Лев Толстой значительную часть своей молодой жизни неудержимо стремился к разврату. Он этого стыдился, пытался себя смирять, но чисто физически не мог совладать со своей плотью. Ходил по публичным домам, а потом лечился от гонореи.
Когда он приехал в Париж, его сильнее всего неприятно поразило, что в пансионе, где он остановился, большинство пар не состоят в браке. Не состоят в браке, и при этом живут вместе в номерах. Это же разврат!

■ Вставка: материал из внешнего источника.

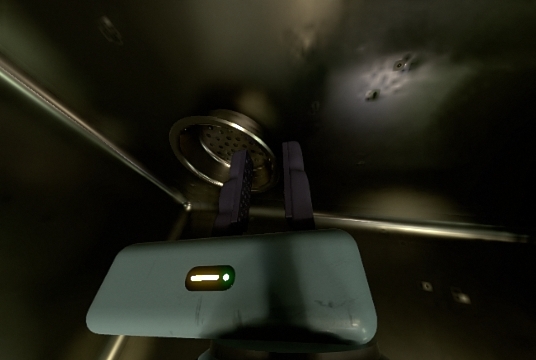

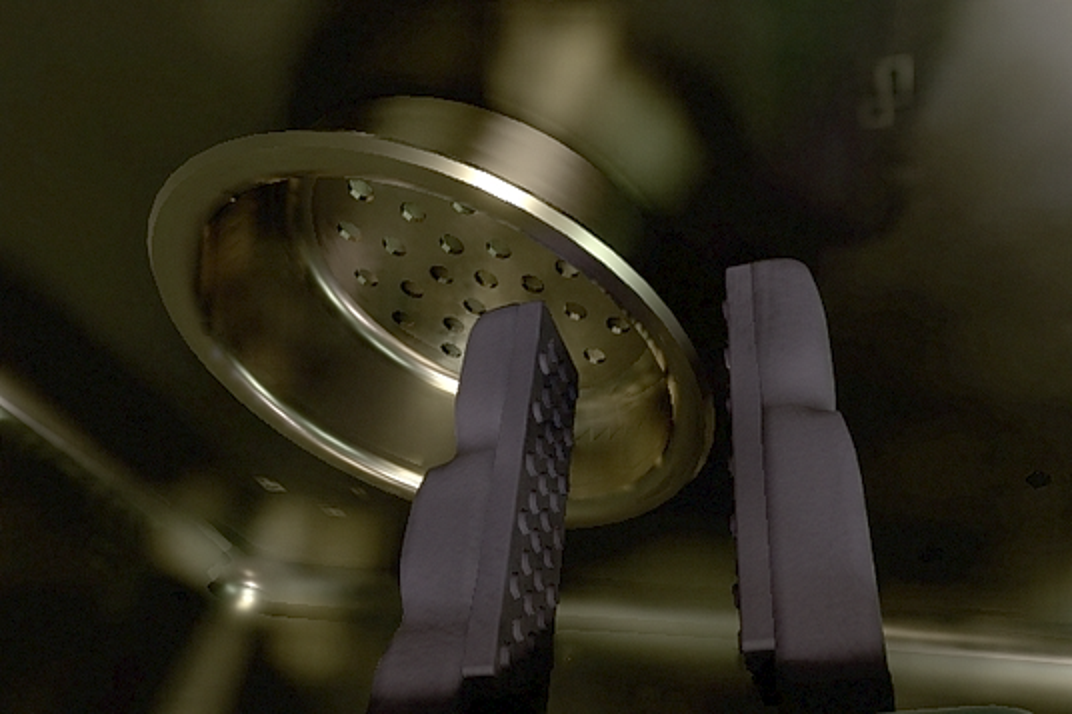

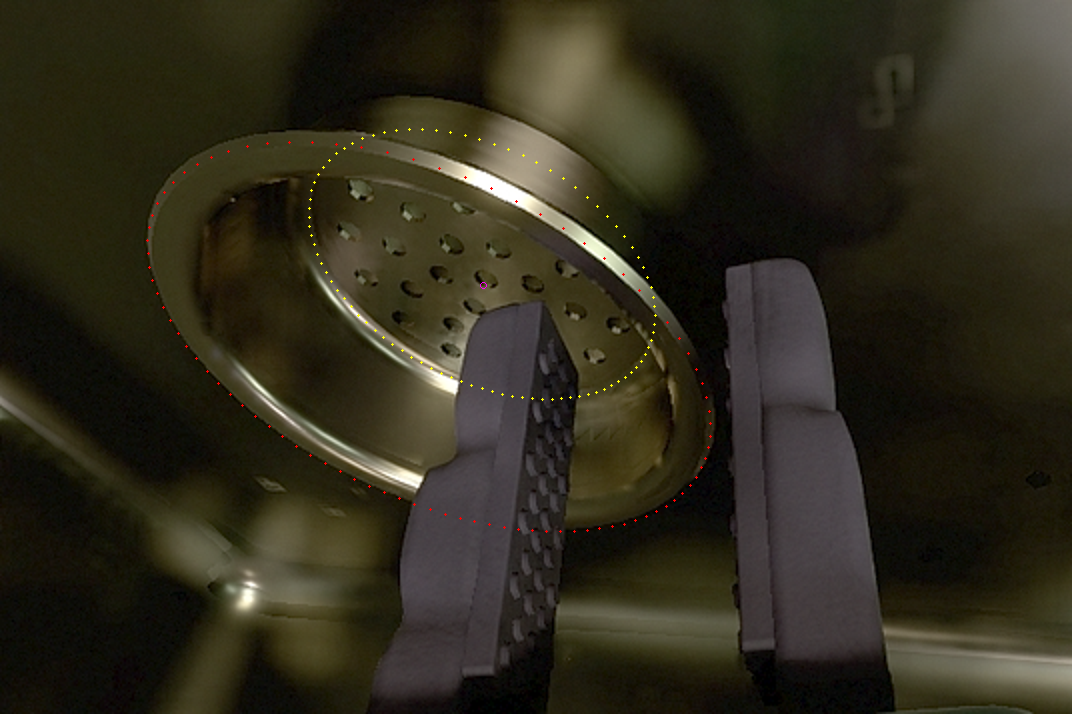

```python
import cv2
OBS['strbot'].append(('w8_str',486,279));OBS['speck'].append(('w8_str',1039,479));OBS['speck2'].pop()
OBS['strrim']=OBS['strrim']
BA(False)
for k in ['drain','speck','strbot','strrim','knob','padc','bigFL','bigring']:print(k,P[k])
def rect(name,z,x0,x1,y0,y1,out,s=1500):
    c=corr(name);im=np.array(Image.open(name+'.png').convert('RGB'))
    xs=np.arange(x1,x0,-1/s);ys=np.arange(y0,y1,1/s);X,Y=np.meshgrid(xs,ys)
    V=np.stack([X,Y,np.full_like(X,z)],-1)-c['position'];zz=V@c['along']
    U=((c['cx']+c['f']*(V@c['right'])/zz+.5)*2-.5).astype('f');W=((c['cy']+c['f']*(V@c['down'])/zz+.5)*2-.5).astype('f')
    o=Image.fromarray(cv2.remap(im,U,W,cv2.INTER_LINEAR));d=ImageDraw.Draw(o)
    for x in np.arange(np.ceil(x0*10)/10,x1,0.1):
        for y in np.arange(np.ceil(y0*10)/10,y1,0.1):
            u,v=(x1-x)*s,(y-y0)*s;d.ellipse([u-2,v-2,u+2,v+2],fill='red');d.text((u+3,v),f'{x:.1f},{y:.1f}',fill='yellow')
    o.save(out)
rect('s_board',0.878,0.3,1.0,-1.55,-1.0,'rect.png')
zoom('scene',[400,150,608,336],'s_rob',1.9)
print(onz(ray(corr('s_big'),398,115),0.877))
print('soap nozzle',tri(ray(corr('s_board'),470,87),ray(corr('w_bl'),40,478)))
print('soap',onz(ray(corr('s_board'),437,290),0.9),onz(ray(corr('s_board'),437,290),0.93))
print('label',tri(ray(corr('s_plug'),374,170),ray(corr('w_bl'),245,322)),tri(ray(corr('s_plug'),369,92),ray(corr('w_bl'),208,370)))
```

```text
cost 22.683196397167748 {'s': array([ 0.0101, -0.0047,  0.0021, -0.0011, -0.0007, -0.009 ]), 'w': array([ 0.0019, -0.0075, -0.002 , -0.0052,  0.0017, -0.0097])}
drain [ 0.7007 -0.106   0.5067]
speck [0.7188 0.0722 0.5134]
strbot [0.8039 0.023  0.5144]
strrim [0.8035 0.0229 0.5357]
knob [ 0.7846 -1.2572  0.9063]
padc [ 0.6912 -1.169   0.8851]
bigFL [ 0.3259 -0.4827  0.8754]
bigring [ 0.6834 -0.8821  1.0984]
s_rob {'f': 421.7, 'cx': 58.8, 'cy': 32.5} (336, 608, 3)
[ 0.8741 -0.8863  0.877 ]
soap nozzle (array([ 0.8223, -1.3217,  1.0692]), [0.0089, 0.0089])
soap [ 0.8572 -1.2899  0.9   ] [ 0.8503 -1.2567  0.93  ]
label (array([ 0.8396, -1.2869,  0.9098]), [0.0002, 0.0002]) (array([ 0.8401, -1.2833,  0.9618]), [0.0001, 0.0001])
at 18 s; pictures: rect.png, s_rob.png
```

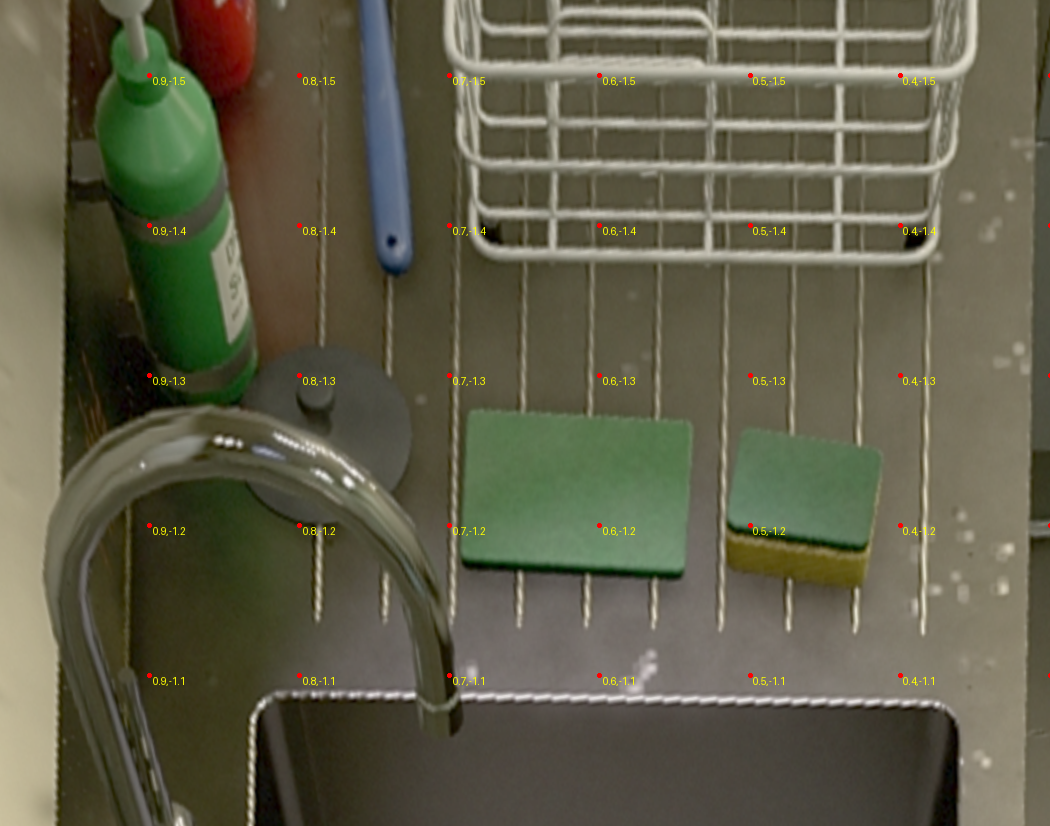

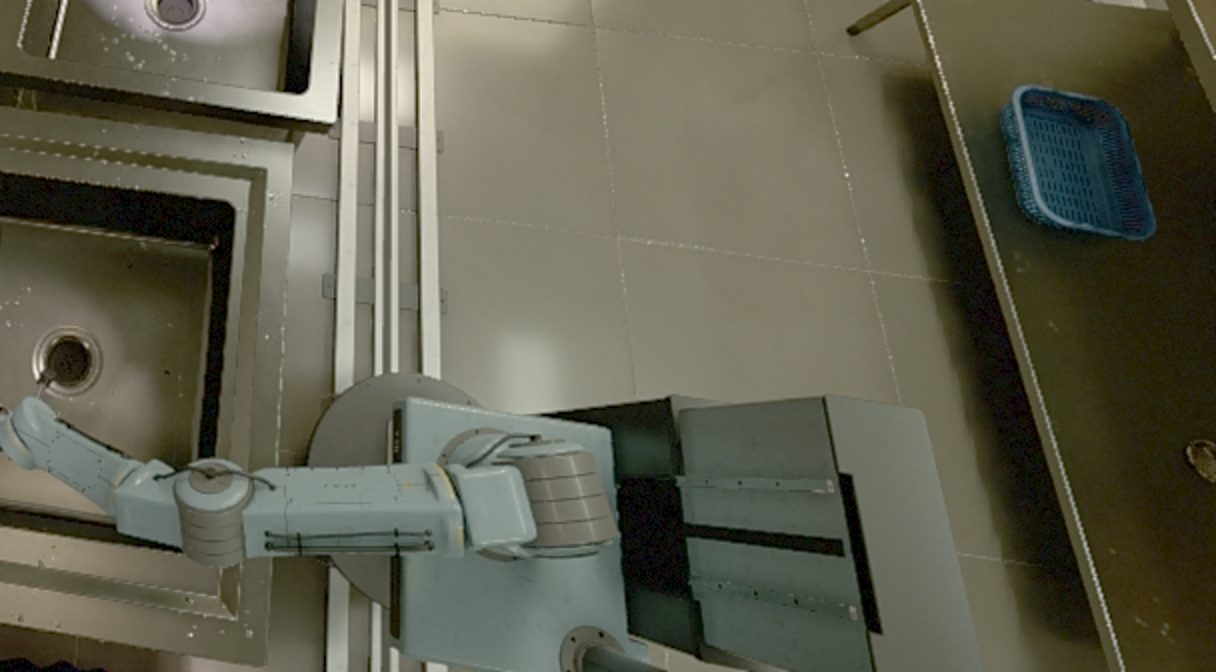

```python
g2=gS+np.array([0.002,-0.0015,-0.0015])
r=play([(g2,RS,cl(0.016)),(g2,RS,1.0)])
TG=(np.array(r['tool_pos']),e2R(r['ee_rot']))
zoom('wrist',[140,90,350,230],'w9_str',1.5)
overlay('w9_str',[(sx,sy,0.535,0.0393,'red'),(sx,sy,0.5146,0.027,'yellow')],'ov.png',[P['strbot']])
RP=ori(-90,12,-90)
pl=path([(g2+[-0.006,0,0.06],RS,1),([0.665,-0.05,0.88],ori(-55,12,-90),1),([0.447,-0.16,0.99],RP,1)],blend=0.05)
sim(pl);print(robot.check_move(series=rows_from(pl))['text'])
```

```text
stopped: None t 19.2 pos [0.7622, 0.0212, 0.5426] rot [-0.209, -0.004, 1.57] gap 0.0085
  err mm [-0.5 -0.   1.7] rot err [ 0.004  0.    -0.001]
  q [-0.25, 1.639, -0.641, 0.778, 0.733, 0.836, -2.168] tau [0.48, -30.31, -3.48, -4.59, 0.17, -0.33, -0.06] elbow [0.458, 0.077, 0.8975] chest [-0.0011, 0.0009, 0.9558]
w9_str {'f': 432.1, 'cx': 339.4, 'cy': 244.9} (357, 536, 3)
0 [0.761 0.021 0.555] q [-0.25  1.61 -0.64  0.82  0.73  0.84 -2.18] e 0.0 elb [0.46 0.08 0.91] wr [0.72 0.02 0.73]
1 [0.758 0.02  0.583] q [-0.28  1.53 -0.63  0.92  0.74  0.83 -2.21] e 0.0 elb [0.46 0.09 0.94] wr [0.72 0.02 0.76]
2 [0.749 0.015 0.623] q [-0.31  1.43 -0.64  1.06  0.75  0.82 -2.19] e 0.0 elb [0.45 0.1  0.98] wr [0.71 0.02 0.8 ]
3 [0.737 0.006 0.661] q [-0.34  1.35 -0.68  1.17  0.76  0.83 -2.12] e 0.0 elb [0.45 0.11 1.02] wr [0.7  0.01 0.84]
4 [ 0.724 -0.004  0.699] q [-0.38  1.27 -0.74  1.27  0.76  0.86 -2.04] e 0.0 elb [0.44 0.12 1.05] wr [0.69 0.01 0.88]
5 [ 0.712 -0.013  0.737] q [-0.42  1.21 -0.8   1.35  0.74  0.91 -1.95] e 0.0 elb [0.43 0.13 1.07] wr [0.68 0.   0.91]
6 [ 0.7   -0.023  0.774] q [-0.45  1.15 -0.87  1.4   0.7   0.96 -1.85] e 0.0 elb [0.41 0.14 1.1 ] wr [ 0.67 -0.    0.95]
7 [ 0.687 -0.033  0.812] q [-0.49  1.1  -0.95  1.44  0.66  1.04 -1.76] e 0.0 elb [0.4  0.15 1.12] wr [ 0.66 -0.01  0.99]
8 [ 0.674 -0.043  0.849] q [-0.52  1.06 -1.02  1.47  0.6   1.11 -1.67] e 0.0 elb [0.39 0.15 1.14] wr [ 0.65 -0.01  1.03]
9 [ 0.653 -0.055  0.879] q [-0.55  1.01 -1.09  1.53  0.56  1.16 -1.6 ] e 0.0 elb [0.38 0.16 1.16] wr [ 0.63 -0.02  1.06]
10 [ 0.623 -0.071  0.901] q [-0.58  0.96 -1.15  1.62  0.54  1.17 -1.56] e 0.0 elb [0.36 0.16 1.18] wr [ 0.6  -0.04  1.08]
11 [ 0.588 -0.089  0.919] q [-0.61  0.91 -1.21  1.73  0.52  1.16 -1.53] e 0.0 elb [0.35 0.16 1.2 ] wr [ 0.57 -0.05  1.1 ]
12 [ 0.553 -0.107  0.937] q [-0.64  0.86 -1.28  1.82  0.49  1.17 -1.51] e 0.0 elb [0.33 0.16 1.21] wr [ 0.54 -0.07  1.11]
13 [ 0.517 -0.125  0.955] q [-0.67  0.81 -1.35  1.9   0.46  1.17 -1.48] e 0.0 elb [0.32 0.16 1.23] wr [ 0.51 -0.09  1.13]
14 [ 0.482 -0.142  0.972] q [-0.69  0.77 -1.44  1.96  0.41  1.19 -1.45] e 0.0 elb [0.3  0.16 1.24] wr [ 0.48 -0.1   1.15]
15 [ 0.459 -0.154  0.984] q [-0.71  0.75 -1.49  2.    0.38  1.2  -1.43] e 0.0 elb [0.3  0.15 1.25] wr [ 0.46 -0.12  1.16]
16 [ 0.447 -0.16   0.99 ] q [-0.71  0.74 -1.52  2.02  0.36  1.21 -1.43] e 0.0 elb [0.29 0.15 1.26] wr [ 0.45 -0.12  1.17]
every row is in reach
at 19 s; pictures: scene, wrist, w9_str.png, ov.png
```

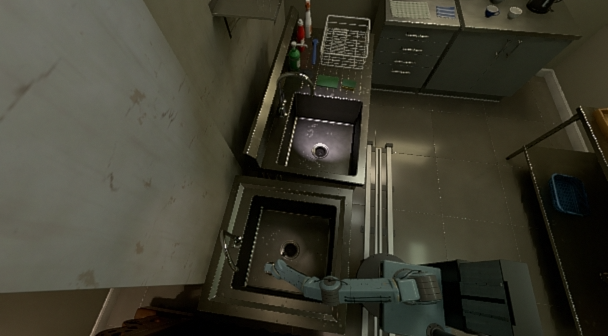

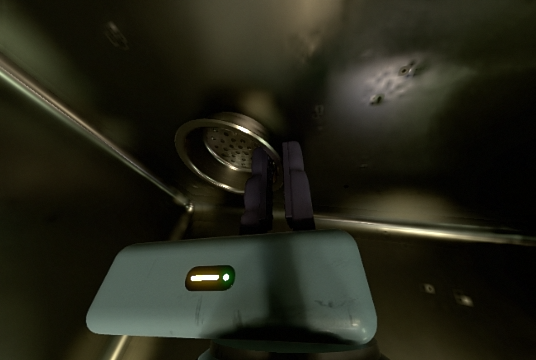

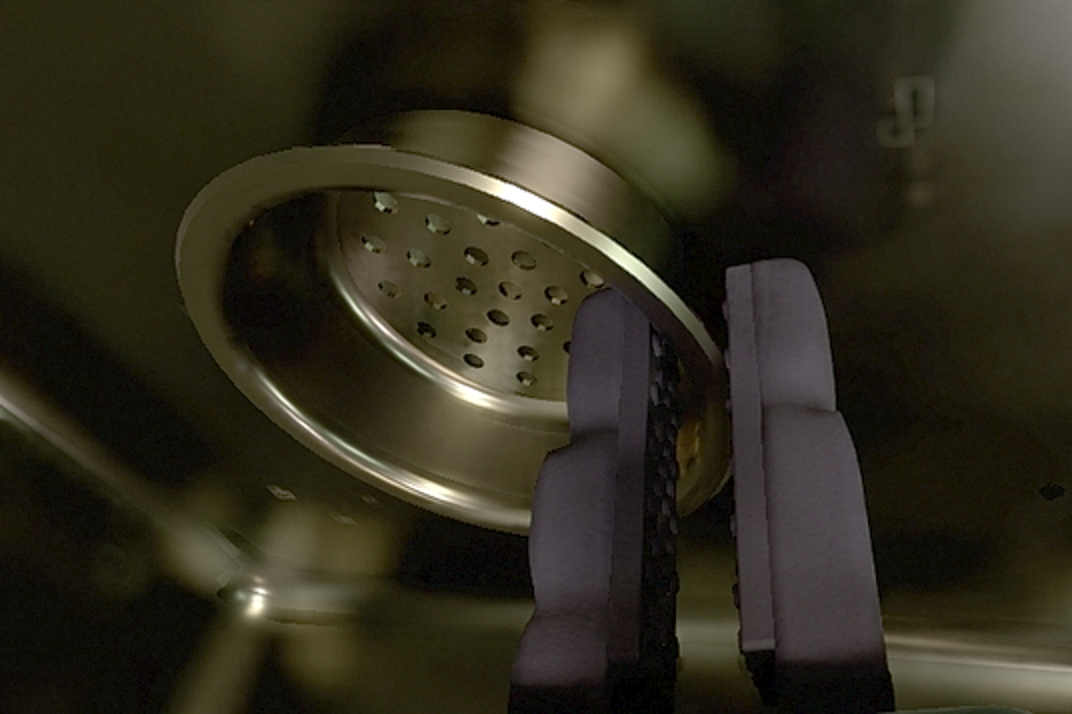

Для Толстого это были два принципиально разных явления: разврат, которого стыдятся, и от которого хотят уйти, который хотят истребить в себе. И разврат, который становится общественной нормой, разврат, который не просто воспринимают спокойно, но которым щеголяют.
В дневнике он писал:
“Поехали в Павловск. Отвратительно. Девки, глупая музыка, девки, искусственный соловей, девки, жара, папиросный дым, девки, водка, сыр, неистовые крики, девки, девки, девки! Все стараются притвориться, что им весело и что девки им нравятся, но неудачно” (ПСС, XLVII, 70-71).
И можно, конечно, над этим сколько угодно смеяться, потому что выглядит это всё чистым курьёзом — взбесившийся моралофаг не находит себе места.
Но если на секунду всмотреться в это серьёзно, отбросив всякий юмор, то становится страшно — в каком аду жил человек.